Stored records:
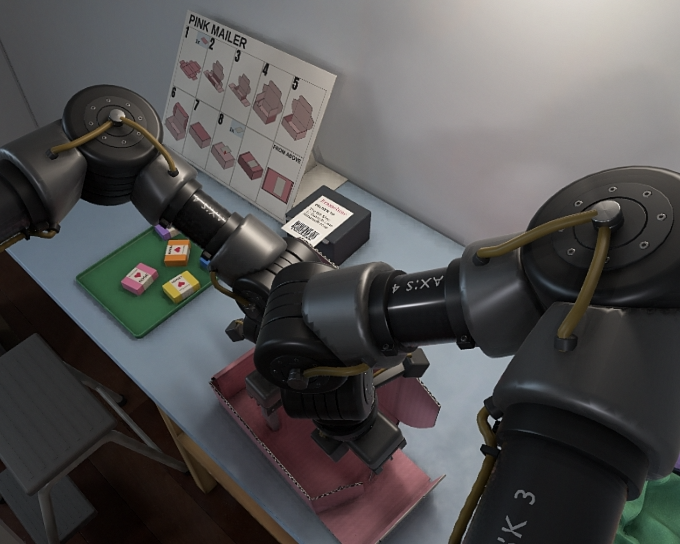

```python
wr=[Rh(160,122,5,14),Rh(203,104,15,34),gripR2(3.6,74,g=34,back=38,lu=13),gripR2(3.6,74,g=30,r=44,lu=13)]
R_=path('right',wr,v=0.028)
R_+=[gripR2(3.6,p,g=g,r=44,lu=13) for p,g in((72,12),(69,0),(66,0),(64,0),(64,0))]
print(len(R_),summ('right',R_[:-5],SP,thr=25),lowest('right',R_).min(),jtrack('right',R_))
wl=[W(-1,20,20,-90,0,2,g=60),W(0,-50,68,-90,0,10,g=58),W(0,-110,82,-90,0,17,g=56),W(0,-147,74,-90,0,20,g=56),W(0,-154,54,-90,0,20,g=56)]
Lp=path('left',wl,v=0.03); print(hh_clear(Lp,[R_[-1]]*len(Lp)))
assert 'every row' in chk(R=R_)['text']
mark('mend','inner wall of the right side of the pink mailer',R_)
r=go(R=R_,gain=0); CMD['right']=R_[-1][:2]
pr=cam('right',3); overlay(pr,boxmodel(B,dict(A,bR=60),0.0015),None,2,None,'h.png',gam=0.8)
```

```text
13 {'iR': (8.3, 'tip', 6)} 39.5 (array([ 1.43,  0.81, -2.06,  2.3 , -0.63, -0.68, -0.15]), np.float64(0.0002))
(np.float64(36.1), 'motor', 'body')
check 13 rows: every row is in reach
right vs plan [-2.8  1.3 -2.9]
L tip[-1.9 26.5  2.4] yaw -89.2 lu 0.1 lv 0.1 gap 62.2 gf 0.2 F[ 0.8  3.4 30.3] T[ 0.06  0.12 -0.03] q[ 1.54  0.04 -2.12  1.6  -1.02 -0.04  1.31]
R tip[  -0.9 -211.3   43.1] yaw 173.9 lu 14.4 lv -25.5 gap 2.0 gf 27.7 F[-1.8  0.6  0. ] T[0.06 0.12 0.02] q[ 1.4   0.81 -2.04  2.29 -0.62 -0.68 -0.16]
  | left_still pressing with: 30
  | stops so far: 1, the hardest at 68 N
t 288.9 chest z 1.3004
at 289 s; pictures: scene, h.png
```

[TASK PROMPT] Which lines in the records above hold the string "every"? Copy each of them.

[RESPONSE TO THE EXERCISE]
assert 'every row' in chk(R=R_)['text']
check 13 rows: every row is in reach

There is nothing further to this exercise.